Beyond Toxics advocates for reducing the use of pesticides. They have conducted research on pesticide leakage into food, schools, parks, and waterways. Beyond Toxics aims to reform pesticide use through community involvement and legislation.

One of Beyond Toxics' campaigns has involved neonicotinoid pesticides, believed to be contributing to the decline in bee populations. Neonicotinoids are absorbed into plants and pollen, threatening bees and other insects. In 2014 and 2016, Beyond Toxics gathered plant samples from 18 U.S. and Canadian stores. Fifty-one percent of them contained neonicotinoid pesticides. In 2019, they also collected samples from Eugene grocery stores, finding pesticides in 100 percent of the apple sauces and cereals tested.

To reduce pesticide use, Beyond Toxics has hosted workshops in Jackson County and Lane County, teaching low-cost methods that protect soil, pollinators, and the environment. Beyond Toxics successfully campaigned for a ban on neonicotinoids in Eugene, Oregon.

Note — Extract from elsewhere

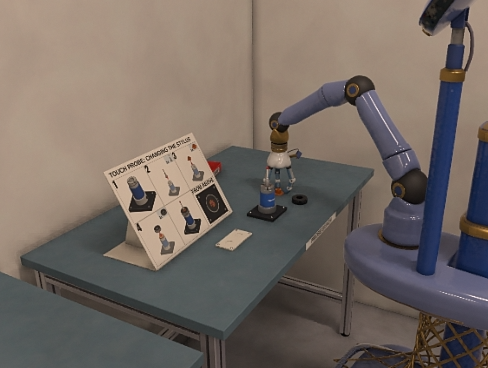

The organization also assisted the University of Oregon's Bee Friendly Committee in creating a bee-friendly campus, limiting insect controls and educating students about pollinators.

===Legislation===

Beyond Toxics also advocates for new legislation that provides equal protection of marginalized and underrepresented community members. In 2021, they supported Oregon's HB 2488, which did not pass, but attempted to remove "outdated and offensive statutory language" from the state's land-use planning law to establish inclusive dialogue on how Oregon uses land.

Beyond Toxics has also endorsed bills like SB 853 and HB 3058 that attempt to prohibit aerial spraying over state forests, as well as pesticides like chlorpyrifos and neonicotinoids. Although neither of these bills have passed, Beyond Toxics continues to advocate for stricter laws around pesticides, specifically those that harm bees.

Beyond Toxics also offers support and protection to immigrant workers, particularly those in forestry. Pablo Alvarez, Beyond Toxics' community organizer, asserted that most immigrant workers do not receive proper care or training and are exposed to herbicides and pesticides, creating dangerous working conditions. Beyond Toxics has worked with the Occupational Safety and Health Administration and legislation to directly combat these inequities.

===Oregon's Green New Deal===

In 2019, both Beyond Toxics and the Eugene-Springfield chapter of the NAACP joined Oregon's Green New Deal.